Si, ya s éque hoy no es viernes trece, pero mañana estaré de viaje y no podré colgar la historia correspondiente, ese es el motivo, no soy superticioso, pero los que crea que hasta el viernes no es el día de la publicación, pueden cerrar el blog y abrirlo de nuevo mañana, así, como la historia es un poco, solo un poco, macabra, pueden abrirla mañana y les hará más juego con el viernes trece.

La historia, pese a lo macabro de los hechos, la pueden leer los niños acompañados de sus padres, yo la viví teniendo siete años y no me creó ningún trauma (o si).

EL ENTIERRO
(Pedro Fuentes)
CAPITULO I
Hace ya bastantes años, en el pueblo donde vivía, para ir al cementerio, había que pasar por delante de mi casa. Entonces  un entierro era un acontecimiento social.

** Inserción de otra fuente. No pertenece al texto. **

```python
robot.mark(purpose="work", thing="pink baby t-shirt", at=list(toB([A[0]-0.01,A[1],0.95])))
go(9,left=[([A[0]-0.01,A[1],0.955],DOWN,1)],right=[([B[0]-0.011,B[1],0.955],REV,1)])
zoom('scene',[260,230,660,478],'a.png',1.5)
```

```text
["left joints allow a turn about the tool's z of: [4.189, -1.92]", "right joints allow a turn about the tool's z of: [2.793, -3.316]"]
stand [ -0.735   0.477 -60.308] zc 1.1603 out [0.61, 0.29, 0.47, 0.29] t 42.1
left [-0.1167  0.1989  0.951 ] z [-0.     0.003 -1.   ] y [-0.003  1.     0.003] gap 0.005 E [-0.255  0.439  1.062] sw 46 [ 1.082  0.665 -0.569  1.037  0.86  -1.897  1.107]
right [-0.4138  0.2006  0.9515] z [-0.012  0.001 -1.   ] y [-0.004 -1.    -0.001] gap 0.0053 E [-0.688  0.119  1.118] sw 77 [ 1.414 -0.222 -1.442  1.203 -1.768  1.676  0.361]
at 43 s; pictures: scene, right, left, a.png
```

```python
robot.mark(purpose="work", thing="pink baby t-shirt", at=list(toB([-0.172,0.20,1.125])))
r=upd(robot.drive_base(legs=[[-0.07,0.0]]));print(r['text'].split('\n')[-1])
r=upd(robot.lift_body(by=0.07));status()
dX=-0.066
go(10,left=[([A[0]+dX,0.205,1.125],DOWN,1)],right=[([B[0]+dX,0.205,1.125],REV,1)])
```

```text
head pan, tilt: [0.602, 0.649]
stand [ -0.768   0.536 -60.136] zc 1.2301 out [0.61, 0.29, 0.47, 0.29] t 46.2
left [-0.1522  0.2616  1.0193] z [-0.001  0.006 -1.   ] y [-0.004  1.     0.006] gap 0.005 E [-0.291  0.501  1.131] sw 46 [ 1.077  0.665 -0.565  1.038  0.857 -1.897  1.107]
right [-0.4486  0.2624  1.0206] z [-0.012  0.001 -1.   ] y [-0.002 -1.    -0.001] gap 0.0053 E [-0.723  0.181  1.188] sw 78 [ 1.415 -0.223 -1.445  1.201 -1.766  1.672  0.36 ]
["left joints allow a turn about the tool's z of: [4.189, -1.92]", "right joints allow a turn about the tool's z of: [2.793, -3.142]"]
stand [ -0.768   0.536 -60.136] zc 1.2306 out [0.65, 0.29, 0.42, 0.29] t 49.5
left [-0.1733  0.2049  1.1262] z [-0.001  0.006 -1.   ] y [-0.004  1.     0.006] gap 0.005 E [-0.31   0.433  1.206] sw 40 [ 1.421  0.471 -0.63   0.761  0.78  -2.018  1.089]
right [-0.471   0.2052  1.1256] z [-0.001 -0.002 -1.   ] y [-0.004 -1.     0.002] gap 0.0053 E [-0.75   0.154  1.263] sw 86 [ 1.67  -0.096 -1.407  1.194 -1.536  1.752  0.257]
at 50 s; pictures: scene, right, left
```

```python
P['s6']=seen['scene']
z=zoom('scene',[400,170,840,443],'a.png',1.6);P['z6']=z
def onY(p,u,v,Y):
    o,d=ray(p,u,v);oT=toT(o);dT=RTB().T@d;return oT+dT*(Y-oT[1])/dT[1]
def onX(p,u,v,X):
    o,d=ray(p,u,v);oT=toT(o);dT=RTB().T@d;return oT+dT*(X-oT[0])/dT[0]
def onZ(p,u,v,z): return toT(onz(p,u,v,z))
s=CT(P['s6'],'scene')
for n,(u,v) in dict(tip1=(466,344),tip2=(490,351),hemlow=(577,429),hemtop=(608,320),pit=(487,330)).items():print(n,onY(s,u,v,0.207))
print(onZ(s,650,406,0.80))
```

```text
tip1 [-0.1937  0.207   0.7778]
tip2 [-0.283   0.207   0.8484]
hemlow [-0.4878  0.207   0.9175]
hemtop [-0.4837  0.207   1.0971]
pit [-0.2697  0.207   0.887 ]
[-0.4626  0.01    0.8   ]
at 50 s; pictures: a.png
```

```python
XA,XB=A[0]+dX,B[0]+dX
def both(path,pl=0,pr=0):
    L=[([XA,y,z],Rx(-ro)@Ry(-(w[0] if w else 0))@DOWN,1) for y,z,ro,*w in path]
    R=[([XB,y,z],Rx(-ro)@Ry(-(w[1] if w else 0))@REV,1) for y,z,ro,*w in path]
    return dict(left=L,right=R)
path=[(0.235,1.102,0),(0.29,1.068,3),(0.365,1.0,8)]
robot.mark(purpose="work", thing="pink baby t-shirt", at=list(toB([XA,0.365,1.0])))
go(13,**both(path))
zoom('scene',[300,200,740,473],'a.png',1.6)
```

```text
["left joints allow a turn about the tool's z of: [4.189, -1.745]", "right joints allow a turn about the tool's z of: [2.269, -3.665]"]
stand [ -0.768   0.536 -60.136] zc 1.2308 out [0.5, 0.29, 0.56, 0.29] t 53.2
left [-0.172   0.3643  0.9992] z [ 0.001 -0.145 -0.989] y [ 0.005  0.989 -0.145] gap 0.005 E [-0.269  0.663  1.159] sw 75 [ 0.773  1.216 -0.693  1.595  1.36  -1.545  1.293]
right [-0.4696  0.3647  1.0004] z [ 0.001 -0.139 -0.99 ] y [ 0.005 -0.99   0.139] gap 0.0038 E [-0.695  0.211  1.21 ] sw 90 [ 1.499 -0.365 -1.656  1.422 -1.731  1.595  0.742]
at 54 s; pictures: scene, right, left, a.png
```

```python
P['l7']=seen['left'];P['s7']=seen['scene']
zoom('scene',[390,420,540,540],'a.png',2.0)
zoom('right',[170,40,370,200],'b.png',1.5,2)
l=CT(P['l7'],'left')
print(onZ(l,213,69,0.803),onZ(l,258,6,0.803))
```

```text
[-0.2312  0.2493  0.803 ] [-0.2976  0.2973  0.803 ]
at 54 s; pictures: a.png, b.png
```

A veces, por los acompañantes, sabías quién se había muerto, otras veías con quién se hablaba o no el muerto, alguna vez vi a la viuda enlutada y llorosa siguiendo al coche fúnebre y al final, medio a escondidas veías a “otra viuda” que confirmaba el “vox pópuli”. Otras te dabas cuenta de que a partir de la tercera o cuarta fila, se contaban chistes, si había sobrinos lejanos, llorando había herencia por medio, en fin, el balcón de mi casa era toda una cátedra de observación y psicología del género humano.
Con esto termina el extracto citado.